最判平25.4.16(水俣病認定は行政庁の裁量に委ねることがことができるか?)

最高裁判所平成25年4月16日判決(民集67巻4号1115頁)は、水俣病の認定基準に関する重要な判例です。以下にこの判決の概要と行政庁の裁量に関する言及を解説します。

  1. 事案の概要:
    水俣病の認定申請を棄却された患者らが、熊本県知事を相手に認定申請棄却処分の取消しを求めて提訴しました。
  2. 主な争点:
    水俣病の認定における行政庁の判断基準と裁量の範囲
  3. 判決要旨:
    a) 水俣病の認定は、個々の具体的な症候と全体的な臨床像に基づいて総合的に行われるべきである。
    b) 昭和52年判断条件(環境庁の通知で示された認定基準)に該当しない場合でも、他の症候の組合せ等から水俣病であると認められる可能性がある。
    c) 行政庁は、昭和52年判断条件に機械的にあてはめるのではなく、個別具体的に判断する必要がある。
  4. 行政庁の裁量に関する言及:
    この判決では、水俣病認定における行政庁の裁量について以下のように言及しています:a) 裁量の存在:
    • 水俣病の認定は、専門的・技術的な判断を要する事項であり、行政庁に一定の裁量が認められる。
    b) 裁量の限界:
    • しかし、その裁量には一定の限界がある。昭和52年判断条件に機械的にあてはめて判断することは、裁量権の範囲を逸脱または濫用したものとして違法となる可能性がある。
    c) 裁量権行使の在り方:
    • 行政庁は、昭和52年判断条件を満たさない場合でも、他の症候の組合せ等から総合的に判断する必要がある。個々の事案に即して個別具体的に判断することが求められる。
    d) 司法審査:
    • 裁判所は、行政庁の判断が裁量権の範囲を逸脱または濫用したものでないかを審査する。
  5. 判決の意義:
    a) 水俣病認定基準の柔軟な解釈を示し、認定の幅を広げる可能性を開いた。
    b) 行政庁の裁量権行使の在り方について、重要な指針を示した。
    c) 専門的・技術的判断を要する行政処分における裁量と司法審査の関係を明確にした。

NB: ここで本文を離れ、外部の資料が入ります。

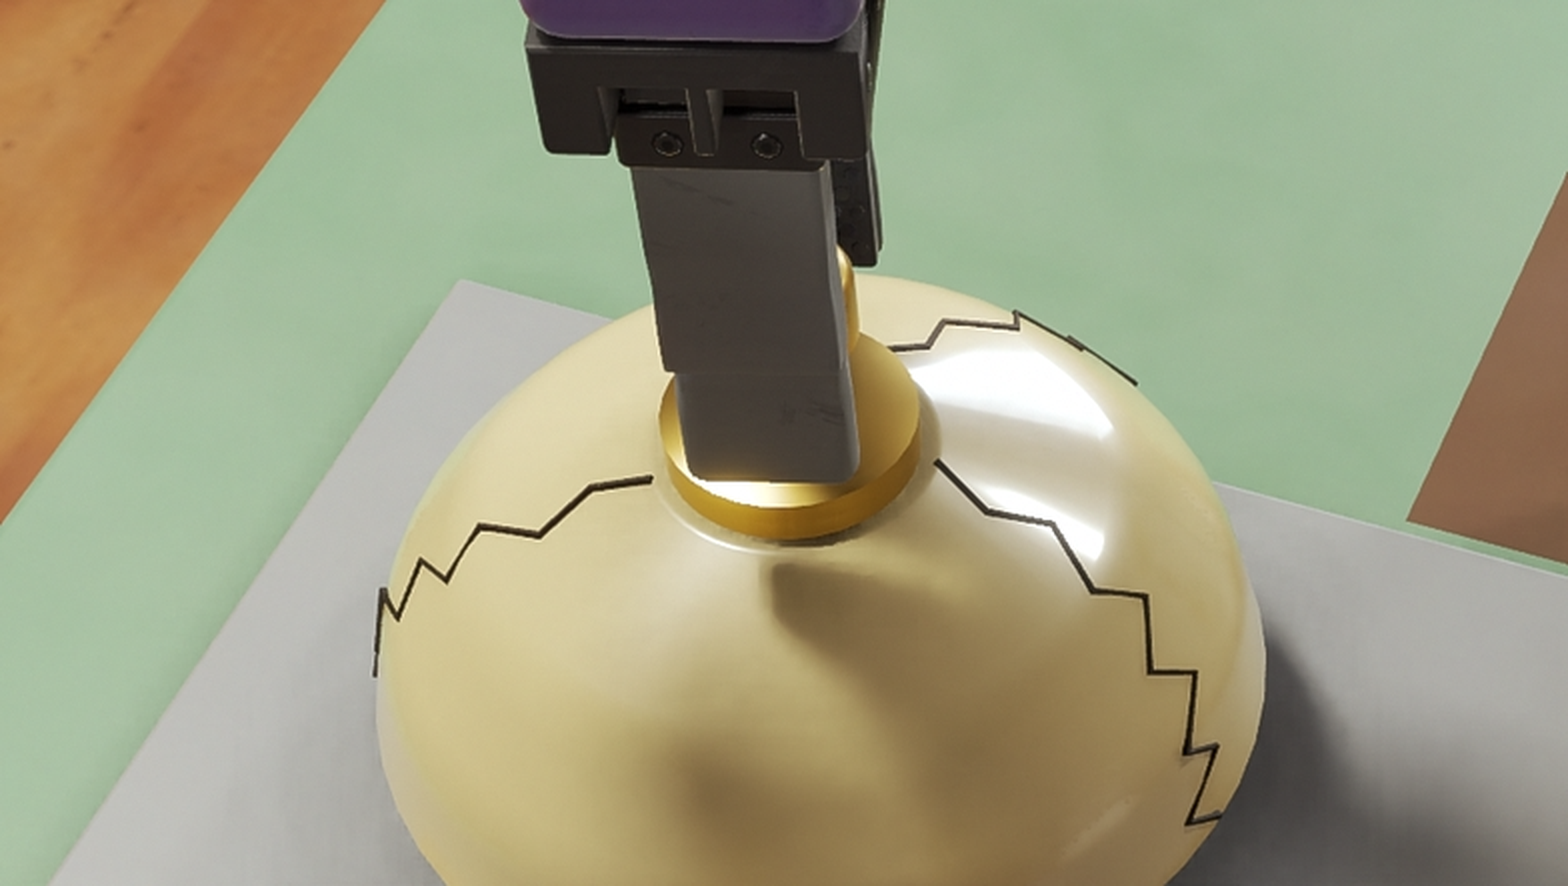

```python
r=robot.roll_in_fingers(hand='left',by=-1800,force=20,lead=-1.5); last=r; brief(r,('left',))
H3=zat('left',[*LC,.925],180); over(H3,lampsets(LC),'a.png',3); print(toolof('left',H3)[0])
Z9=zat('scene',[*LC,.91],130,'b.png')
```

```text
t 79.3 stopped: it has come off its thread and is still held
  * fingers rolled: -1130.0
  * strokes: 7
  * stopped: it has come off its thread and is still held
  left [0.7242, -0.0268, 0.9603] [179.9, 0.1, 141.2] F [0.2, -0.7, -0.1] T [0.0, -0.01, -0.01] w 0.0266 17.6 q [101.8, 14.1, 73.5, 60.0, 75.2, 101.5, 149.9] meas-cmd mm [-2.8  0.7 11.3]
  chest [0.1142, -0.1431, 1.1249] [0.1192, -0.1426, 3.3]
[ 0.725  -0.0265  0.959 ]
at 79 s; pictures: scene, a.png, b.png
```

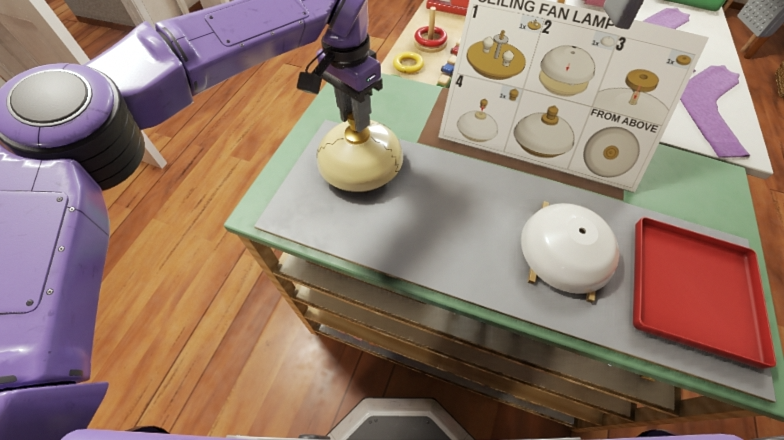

この判決は、水俣病認定問題に関する重要な先例となっただけでなく、行政庁の裁量権行使と司法審査の在り方について、広く行政法全般に適用可能な重要な指針を示したものとして評価されています。特に、専門的・技術的な判断を要する行政処分において、行政庁の裁量を認めつつも、その限界を示し、個別具体的な判断の必要性を強調した点が重要です。